La première assemblée est composée d'officiers municipaux, plus ou moins nombreux suivant les lieux. C'est le pouvoir exécutif de la commune, le corps de ville, comme on disait alors. Ses membres exercent un pouvoir temporaire et sont élus, quand le roi a établi l'élection ou que la ville a pu racheter les offices. Ils remplissent leur charge à perpétuité moyennant finance, lorsque le roi a rétabli les offices et a réussi à les vendre, ce qui n'arrive pas toujours; car cette sorte de marchandise s'avilit de plus en plus à mesure que l'autorité municipale se subordonne davantage au pouvoir central. Dans tous les cas ces officiers municipaux ne reçoivent pas de salaire, mais ils ont toujours des exemptions d'impôts et des priviléges. Point d'ordre hiérarchique parmi eux; l'administration est collective. On ne voit pas de magistrat qui la dirige particulièrement et en réponde. Le maire est le président du corps de la ville, non l'administrateur de la cité.

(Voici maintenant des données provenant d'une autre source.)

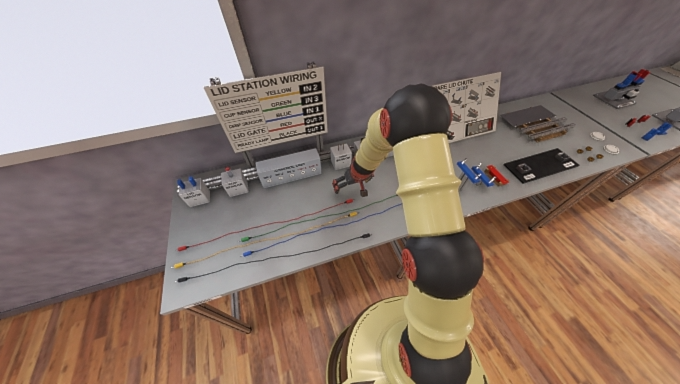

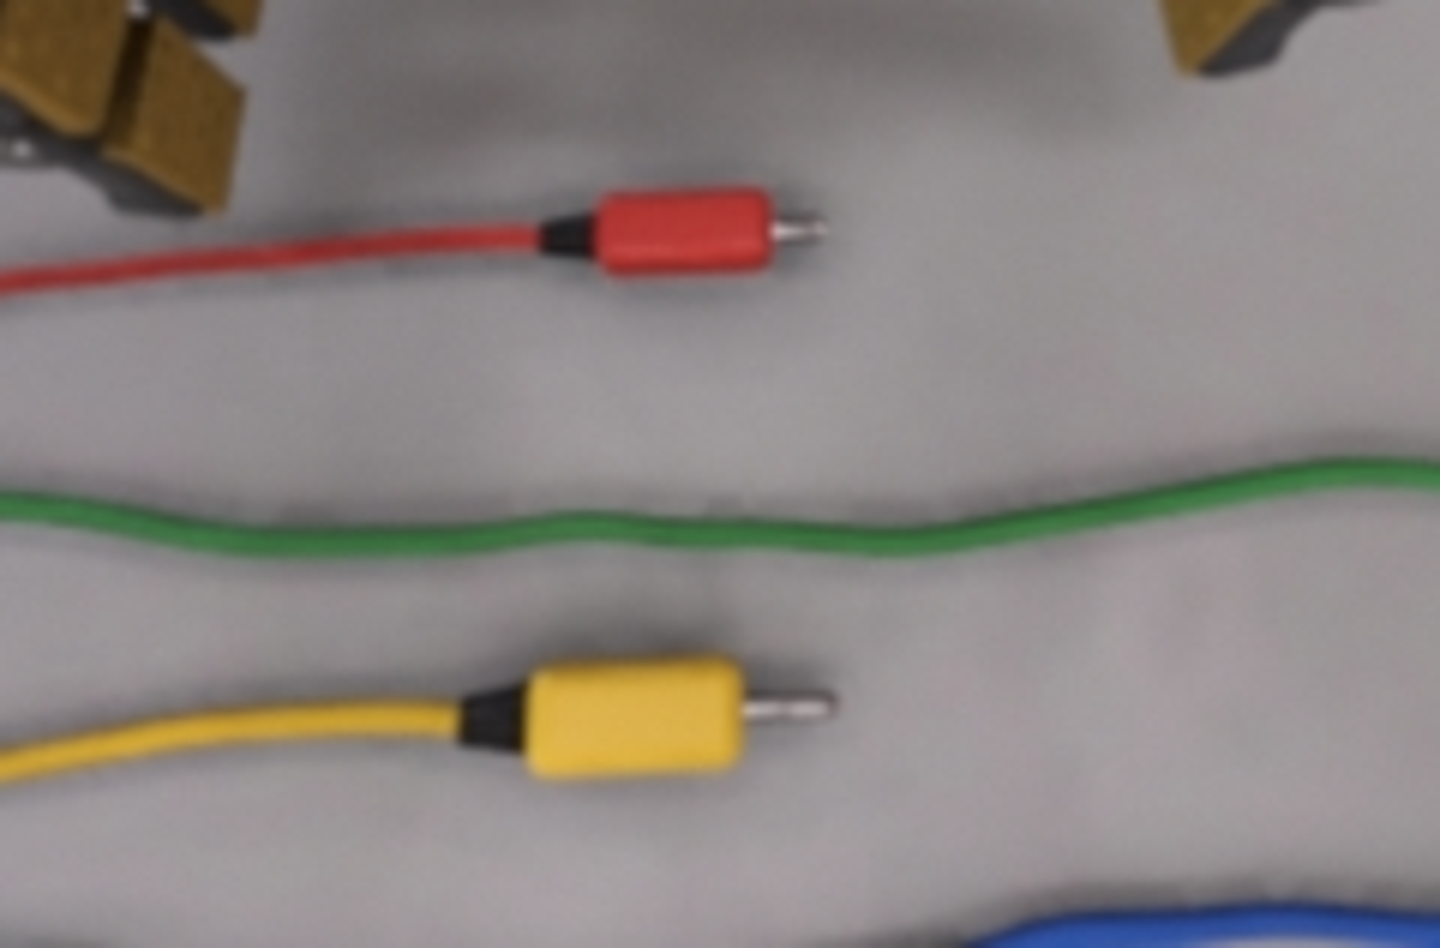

La seconde assemblée, qu'on nomme l'assemblée générale, élit le corps de ville, là où l'élection a lieu encore, et partout elle continue à prendre part aux principales affaires.
Au quinzième siècle, l'assemblée générale se composait souvent de tout le peuple; cet usage, dit l'un des mémoires de l'enquête, était d'accord avec le génie populaire de nos anciens. C'est le peuple tout entier qui élisait alors ses officiers municipaux; c'est lui qu'on consultait quelquefois; c'est à lui qu'on rendait compte. A la fin du dix-septième siècle, cela se rencontre encore parfois.